In contrast, what has he actually done? With political
brilliance, he has scuppered the opposing Socialists by
poaching a number of their best people, for instance
appointing Bernard Kouchner, founder of Doctors Without
Borders, to the Foreign Ministry. No real enemies remain
either to the Left or to the Right. Cartoonists depict him
as Tsarkozy or Napoleon. His prime minister is relegated to
a mere managerial role. In his cabinet, Sarkozy has more
than the regulation number of women and minority
representatives (though one of them turns out to have two
brothers accused of drug-dealing).
At Brussels, he has
lobbied successfully for French protectionism, in particular
permission to break the budgetary rules. The French may have
voted against the EU treaty, but thanks to him and
Frau Merkel, the German Chancellor, it is business as usual,
and there is no need to pay attention to anything so
fleeting as a negative referendum. Like everybody else, the
French are going to get the treaty just the same, though as
a sweetener for them he has managed to have removed a
commitment to the market and “free and undistorted
competition,” the very feature held in France to be the
essence of Anglo-Saxon capitalist horror. In regard to the
United States, he emphasizes that the Iraq campaign is a
“historic mistake,” and France would not be “submissive.”
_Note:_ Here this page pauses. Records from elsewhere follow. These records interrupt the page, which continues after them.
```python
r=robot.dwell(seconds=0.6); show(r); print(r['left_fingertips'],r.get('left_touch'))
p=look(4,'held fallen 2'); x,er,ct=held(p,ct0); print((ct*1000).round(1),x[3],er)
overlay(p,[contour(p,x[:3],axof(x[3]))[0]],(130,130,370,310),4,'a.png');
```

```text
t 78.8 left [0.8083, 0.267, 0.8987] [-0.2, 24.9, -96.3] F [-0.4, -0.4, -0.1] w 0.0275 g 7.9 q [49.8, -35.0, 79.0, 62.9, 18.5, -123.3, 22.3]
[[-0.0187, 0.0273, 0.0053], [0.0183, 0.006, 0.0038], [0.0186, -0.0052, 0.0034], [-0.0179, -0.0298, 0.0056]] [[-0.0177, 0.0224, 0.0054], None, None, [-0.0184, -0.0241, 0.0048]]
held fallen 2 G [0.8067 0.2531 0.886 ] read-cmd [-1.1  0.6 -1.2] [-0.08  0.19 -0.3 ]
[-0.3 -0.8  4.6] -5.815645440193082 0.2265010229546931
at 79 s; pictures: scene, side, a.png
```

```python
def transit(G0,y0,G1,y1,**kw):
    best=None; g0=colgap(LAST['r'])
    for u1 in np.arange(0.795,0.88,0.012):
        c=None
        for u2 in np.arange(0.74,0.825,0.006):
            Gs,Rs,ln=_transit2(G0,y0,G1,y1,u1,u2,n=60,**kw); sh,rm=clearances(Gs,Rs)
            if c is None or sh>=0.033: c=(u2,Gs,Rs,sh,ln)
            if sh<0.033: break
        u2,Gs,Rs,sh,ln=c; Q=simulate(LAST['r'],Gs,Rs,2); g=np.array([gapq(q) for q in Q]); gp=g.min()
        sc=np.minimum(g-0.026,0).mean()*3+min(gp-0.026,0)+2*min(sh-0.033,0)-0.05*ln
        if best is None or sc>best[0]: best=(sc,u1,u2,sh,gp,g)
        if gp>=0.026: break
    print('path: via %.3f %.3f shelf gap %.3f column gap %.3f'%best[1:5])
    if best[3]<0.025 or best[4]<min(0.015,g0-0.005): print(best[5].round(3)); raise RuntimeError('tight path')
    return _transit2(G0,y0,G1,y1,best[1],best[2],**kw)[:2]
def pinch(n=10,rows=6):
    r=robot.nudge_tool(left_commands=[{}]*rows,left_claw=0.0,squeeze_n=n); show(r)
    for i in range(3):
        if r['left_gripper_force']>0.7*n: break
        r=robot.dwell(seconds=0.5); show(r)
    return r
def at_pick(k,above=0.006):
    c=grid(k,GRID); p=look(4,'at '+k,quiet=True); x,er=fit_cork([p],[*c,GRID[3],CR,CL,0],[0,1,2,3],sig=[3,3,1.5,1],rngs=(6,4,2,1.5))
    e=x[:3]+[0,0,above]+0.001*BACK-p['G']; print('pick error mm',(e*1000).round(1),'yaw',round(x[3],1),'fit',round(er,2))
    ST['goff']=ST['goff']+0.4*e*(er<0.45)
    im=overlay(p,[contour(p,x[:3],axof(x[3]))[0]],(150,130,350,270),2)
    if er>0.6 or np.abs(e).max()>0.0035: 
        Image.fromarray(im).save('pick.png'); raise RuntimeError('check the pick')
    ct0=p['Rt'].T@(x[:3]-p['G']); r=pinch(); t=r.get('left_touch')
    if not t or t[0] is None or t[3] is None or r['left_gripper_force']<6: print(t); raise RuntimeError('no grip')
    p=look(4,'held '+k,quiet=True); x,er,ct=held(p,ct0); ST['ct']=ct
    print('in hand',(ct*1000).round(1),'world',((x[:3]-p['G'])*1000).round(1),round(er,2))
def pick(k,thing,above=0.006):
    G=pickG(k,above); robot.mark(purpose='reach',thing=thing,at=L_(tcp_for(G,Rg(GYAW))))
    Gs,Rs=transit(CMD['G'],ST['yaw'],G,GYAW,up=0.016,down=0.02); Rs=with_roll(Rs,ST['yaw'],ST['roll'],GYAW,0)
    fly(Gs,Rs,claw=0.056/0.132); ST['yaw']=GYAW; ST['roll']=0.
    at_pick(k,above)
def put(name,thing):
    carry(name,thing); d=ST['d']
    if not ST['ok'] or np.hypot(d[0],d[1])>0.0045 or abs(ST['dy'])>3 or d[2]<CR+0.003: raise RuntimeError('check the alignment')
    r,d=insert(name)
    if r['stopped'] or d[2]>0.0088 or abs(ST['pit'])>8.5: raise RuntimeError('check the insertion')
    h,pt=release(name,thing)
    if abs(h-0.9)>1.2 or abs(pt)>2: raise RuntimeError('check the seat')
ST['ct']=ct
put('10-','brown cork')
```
Indeed he asks his American friends “to let us be free, free
to be their friends,” implying that they cannot be friends
as things now stand. Refusing to condemn Hezbollah as a
terrorist organization and a state within a state, he has
invited its leaders to a conference on Lebanon. A
characteristic rumor then spread that the Israelis might
take them hostage in exchange for the two soldiers whose
abduction by Hezbollah sparked off the war of 2006.
Sarkozy’s presidency will depend ultimately on how he
interprets that word racaille, which comes down to whether a
way can be found to integrate the six million Muslims; and
if not, what happens then. Otherwise, Testimony
notwithstanding, it looks as if he is turning into a French
President like any other, only more hectic.